Ne diviene consigliere economico durante la lunga gestione di quest'ultimo delle finanze pubbliche italiane nel II e III Governo Berlusconi. E poi, nel IV Governo Berlusconi di fatto guidato dal professore di Sondrio.

Nel 2007 scrive la prefazione al libro di Caprotti Falce e Carrello sui privilegi delle cooperative nella grande distribuzione: ".. questo di Caprotti non è un libro di vile polemica politica, di quelle che ogni sera ci tocca di digerire solo aprendo la Tv... È piuttosto uno splendido trattato di economia, il cui criterio di verità è il bilancio di una vita. Chi lo leggerà, se onesto, se ne sentirà contagiato e infine persuaso".

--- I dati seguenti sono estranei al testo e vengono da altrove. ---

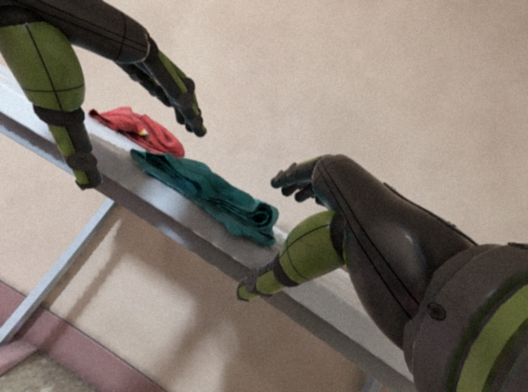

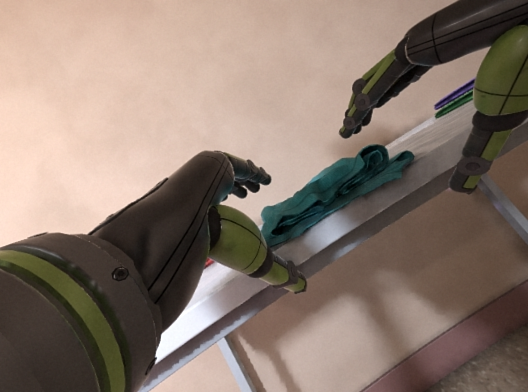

E' fra i pochi a comprendere origini e portata della crisi finanziaria odierna, indotta da "quella perversione finita male che è la finanza americana".

E la spiega ai lettori non senza sottolineare la vacuità della scuola liberista italiana riunita alla Bocconi:

"Non meno fuori misura è stato peraltro l’economista Francesco Giavazzi che in Tv, sdegnato, coi capelli elettrici, s’è lamentato: che il governo non stia usando il superbo sapere degli economisti.

"Come se in questo cupo mestiere fossero da comprendersi solo se stesso e gli amici suoi, per cui il liberismo sarebbe di sinistra.

"Pure lui sdegnato poi da un’altra tragicomica scoperta: che Tremonti voglia rispettare i conti prestabiliti, non si contraddica, e dissenta da quella perversione finita male che è stato il prevalere della finanza americana.

"La qual cosa pure lei ci conferma in una certezza: alla vanità ferita di economisti in desiderio di dare consigli, ma mai al di sopra delle parti, come ai titoli tragici, è meglio non badare".

Risolta la prolungata crisi economica e sociale che dura dall'iinizio degli anni '90 con la cosiddetta "seconda Repubblica", l'Italia supererà infine le scorie dei pensieri totalitari che ne hanno avvelenato la storia per tutto il XX secolo.

Allora, ritroverà in Geminello Alvi un intellettuale profetico il cui pensiero guiderà l'azione di molti; soprattutto dei non economisti e dei non letterati.